On this day in 1969, center fielder Curt Flood of the St. Louis Cardinals writes a letter to Bowie Kuhn, the commissioner of major league baseball, protesting the Cardinals’ decision to trade him to the Philadelphia Phillies and asking to be made a free agent.
In 12 seasons with the Cardinals, Flood was a three-time All Star, won seven Golden Gloves,and batted over .300 six times, contributing to his team’s World Series wins in 1964 and 1967. His batting average slipped during the 1969 season, however, and on October 7, the Cardinals announced they were trading Flood (along with Tim McCarver, Byron Browne and Joe Hoerner) to the Philadelphia Phillies for first baseman Dick Allen, Cookie Rojas and Jerry Johnson. Unhappy with the trade, Flood consulted with a union representative and decided to write his historic letter to Kuhn challenging baseball’s so-called reserve clause, which prevented players from moving to another team unless they were traded.
“After 12 years in the major leagues,” Flood wrote, “I do not feel that I am a piece of property to be bought and sold irrespective of my wishes.” He wished to play in the 1970 season, the 31-year-old insisted, but not with Philadelphia, and he believed he had “a right to consider offers from other clubs before making any decision.” When Kuhn denied his request, Flood sued him and Major League Baseball, alleging that the reserve clause violated antitrust laws as well as the 13th Amendment, which barred slavery and involuntary servitude.
Flood v. Kuhn went all the way to the U.S. Supreme Court, where Flood’s case was backed by the testimony of former players, such as Jackie Robinson.

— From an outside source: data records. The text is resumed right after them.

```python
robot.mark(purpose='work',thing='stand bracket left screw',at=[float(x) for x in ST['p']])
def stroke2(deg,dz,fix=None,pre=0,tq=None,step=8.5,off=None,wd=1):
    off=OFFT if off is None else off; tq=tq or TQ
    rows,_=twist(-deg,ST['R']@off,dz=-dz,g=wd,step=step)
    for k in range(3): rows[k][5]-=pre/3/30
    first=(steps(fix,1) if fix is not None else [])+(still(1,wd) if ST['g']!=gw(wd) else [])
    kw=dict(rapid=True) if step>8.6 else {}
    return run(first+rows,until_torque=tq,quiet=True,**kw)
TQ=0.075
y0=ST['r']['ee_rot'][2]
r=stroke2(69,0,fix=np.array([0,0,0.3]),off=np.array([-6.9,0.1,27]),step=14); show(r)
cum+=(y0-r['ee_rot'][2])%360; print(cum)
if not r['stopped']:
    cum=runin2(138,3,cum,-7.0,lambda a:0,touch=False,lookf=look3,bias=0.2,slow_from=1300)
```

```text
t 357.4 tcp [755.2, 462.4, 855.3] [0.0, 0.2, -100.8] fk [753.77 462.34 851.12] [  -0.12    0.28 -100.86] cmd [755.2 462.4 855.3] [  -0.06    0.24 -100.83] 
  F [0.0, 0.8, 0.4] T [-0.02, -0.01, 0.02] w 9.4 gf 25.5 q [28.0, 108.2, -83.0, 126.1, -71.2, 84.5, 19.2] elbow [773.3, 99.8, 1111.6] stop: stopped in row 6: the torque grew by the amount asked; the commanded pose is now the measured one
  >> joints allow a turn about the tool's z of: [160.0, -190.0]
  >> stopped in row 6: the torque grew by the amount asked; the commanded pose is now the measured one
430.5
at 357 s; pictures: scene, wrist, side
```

No active players agreed to testify, however, and the court ruled against Flood in a 5-3 decision in 1972. By that time, the Phillies had traded Flood to the Washington Senators, for whom he played only 13 games before retiring in 1971. Although unsuccessful, his historic challenge paved the way, for federal arbitration of salary demands, which the MLB organization agreed to in 1973. Two years later, an arbitrator effectively reversed the court’s 1972 verdict, throwing out the reserve clause and opening the door for the modern free agency that exists today.